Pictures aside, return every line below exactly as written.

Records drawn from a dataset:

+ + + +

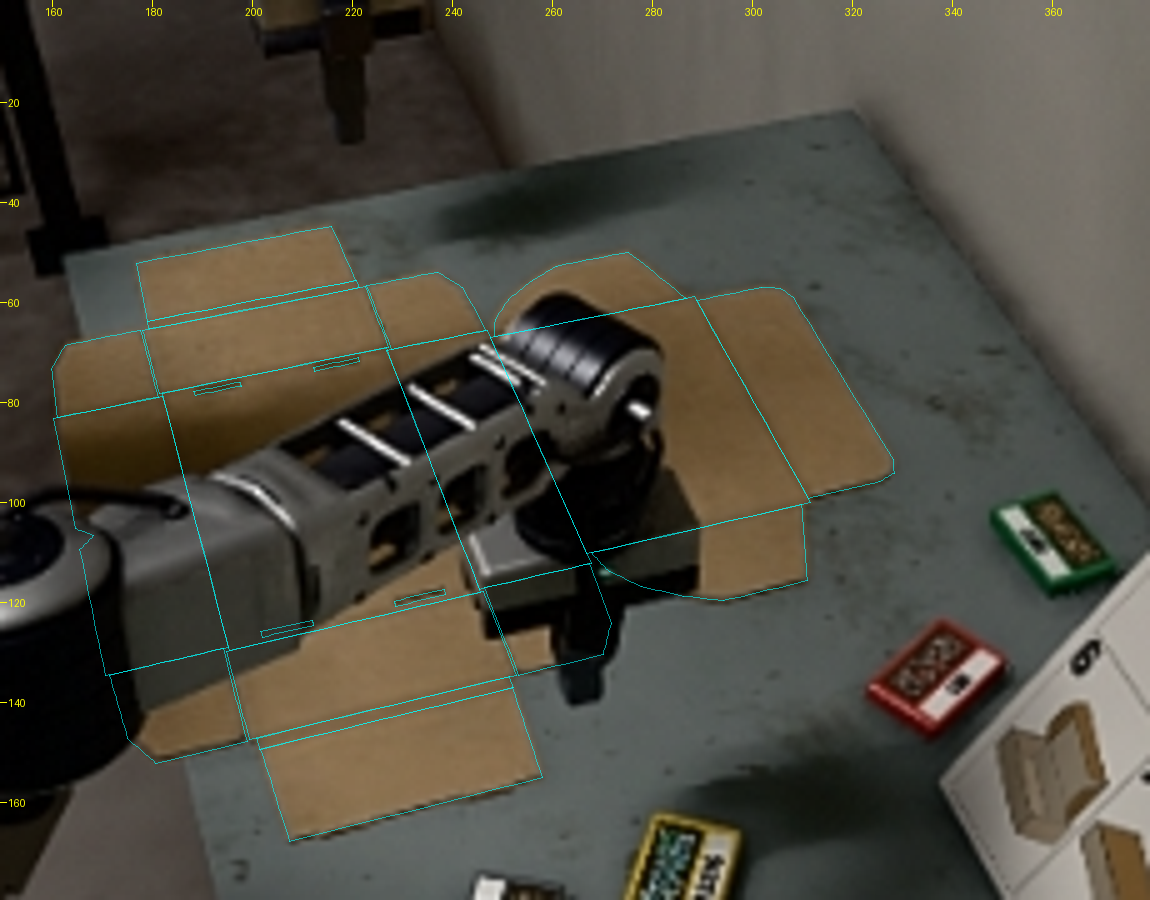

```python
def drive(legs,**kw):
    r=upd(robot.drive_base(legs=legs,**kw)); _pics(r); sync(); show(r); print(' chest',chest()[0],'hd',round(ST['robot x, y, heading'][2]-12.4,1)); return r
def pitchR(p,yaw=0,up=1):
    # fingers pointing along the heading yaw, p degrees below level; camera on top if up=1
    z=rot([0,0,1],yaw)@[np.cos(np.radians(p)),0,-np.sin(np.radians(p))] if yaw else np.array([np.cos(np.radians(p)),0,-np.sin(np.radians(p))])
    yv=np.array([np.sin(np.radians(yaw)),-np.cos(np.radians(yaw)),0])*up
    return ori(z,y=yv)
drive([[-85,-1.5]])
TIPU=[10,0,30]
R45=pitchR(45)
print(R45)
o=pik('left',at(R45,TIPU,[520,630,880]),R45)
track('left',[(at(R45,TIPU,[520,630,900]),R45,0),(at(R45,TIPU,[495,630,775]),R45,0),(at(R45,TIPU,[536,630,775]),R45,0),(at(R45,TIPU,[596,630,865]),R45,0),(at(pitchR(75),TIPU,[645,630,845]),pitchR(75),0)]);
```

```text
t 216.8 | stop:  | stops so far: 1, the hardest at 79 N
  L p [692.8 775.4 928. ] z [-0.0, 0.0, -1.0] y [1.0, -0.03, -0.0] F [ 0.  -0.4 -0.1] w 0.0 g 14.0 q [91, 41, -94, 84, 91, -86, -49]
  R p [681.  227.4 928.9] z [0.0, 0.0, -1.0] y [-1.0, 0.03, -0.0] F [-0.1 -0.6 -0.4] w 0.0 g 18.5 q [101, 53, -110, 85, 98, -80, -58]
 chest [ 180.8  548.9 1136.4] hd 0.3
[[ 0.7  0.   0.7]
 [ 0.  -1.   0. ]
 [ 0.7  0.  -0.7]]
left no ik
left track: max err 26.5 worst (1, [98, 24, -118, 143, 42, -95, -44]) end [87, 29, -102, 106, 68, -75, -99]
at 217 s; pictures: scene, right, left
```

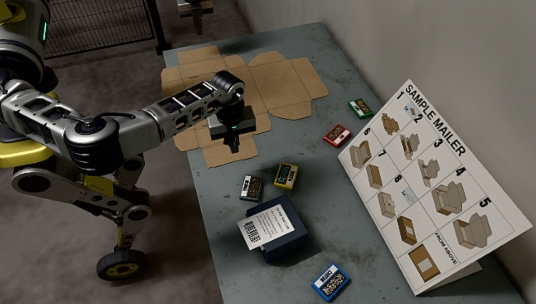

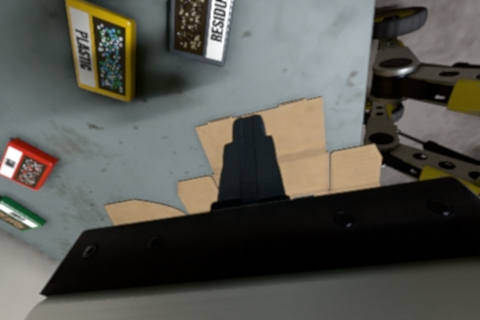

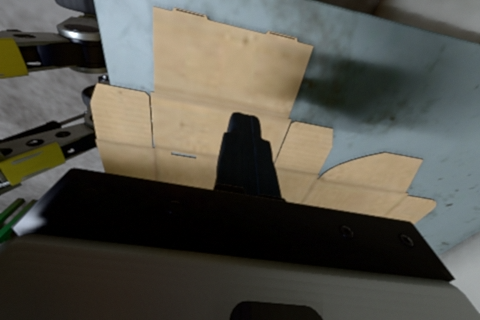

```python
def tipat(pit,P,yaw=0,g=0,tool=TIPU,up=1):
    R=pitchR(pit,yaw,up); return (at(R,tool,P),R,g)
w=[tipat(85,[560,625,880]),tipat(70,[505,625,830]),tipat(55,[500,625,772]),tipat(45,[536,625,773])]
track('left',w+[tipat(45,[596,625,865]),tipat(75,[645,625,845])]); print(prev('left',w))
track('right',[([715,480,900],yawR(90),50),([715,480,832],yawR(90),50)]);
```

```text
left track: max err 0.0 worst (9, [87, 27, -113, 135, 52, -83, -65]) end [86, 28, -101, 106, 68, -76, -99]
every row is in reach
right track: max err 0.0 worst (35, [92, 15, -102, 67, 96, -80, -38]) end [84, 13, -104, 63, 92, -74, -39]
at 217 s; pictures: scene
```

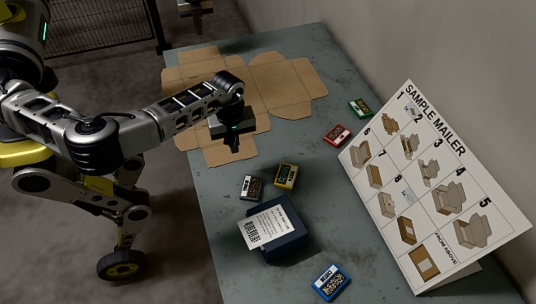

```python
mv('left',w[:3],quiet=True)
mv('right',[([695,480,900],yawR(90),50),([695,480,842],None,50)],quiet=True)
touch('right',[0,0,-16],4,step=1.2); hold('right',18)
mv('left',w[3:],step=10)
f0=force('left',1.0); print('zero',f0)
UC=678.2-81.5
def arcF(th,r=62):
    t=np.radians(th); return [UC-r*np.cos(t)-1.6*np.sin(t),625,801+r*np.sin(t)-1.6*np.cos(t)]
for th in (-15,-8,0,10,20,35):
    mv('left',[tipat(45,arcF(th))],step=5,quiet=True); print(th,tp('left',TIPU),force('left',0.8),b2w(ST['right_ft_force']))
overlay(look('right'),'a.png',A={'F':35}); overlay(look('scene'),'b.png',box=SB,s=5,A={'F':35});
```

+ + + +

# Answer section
```python
def drive(legs,**kw):
    r=upd(robot.drive_base(legs=legs,**kw)); _pics(r); sync(); show(r); print(' chest',chest()[0],'hd',round(ST['robot x, y, heading'][2]-12.4,1)); return r
def pitchR(p,yaw=0,up=1):
    # fingers pointing along the heading yaw, p degrees below level; camera on top if up=1
    z=rot([0,0,1],yaw)@[np.cos(np.radians(p)),0,-np.sin(np.radians(p))] if yaw else np.array([np.cos(np.radians(p)),0,-np.sin(np.radians(p))])
    yv=np.array([np.sin(np.radians(yaw)),-np.cos(np.radians(yaw)),0])*up
    return ori(z,y=yv)
drive([[-85,-1.5]])
TIPU=[10,0,30]
R45=pitchR(45)
print(R45)
o=pik('left',at(R45,TIPU,[520,630,880]),R45)
track('left',[(at(R45,TIPU,[520,630,900]),R45,0),(at(R45,TIPU,[495,630,775]),R45,0),(at(R45,TIPU,[536,630,775]),R45,0),(at(R45,TIPU,[596,630,865]),R45,0),(at(pitchR(75),TIPU,[645,630,845]),pitchR(75),0)]);
```

```text
t 216.8 | stop:  | stops so far: 1, the hardest at 79 N
  L p [692.8 775.4 928. ] z [-0.0, 0.0, -1.0] y [1.0, -0.03, -0.0] F [ 0.  -0.4 -0.1] w 0.0 g 14.0 q [91, 41, -94, 84, 91, -86, -49]
  R p [681.  227.4 928.9] z [0.0, 0.0, -1.0] y [-1.0, 0.03, -0.0] F [-0.1 -0.6 -0.4] w 0.0 g 18.5 q [101, 53, -110, 85, 98, -80, -58]
 chest [ 180.8  548.9 1136.4] hd 0.3
[[ 0.7  0.   0.7]
 [ 0.  -1.   0. ]
 [ 0.7  0.  -0.7]]
left no ik
left track: max err 26.5 worst (1, [98, 24, -118, 143, 42, -95, -44]) end [87, 29, -102, 106, 68, -75, -99]
at 217 s; pictures: scene, right, left
```




```python
def tipat(pit,P,yaw=0,g=0,tool=TIPU,up=1):
    R=pitchR(pit,yaw,up); return (at(R,tool,P),R,g)
w=[tipat(85,[560,625,880]),tipat(70,[505,625,830]),tipat(55,[500,625,772]),tipat(45,[536,625,773])]
track('left',w+[tipat(45,[596,625,865]),tipat(75,[645,625,845])]); print(prev('left',w))
track('right',[([715,480,900],yawR(90),50),([715,480,832],yawR(90),50)]);
```

```text
left track: max err 0.0 worst (9, [87, 27, -113, 135, 52, -83, -65]) end [86, 28, -101, 106, 68, -76, -99]
every row is in reach
right track: max err 0.0 worst (35, [92, 15, -102, 67, 96, -80, -38]) end [84, 13, -104, 63, 92, -74, -39]
at 217 s; pictures: scene
```


```python
mv('left',w[:3],quiet=True)
mv('right',[([695,480,900],yawR(90),50),([695,480,842],None,50)],quiet=True)
touch('right',[0,0,-16],4,step=1.2); hold('right',18)
mv('left',w[3:],step=10)
f0=force('left',1.0); print('zero',f0)
UC=678.2-81.5
def arcF(th,r=62):
    t=np.radians(th); return [UC-r*np.cos(t)-1.6*np.sin(t),625,801+r*np.sin(t)-1.6*np.cos(t)]
for th in (-15,-8,0,10,20,35):
    mv('left',[tipat(45,arcF(th))],step=5,quiet=True); print(th,tp('left',TIPU),force('left',0.8),b2w(ST['right_ft_force']))
overlay(look('right'),'a.png',A={'F':35}); overlay(look('scene'),'b.png',box=SB,s=5,A={'F':35});
```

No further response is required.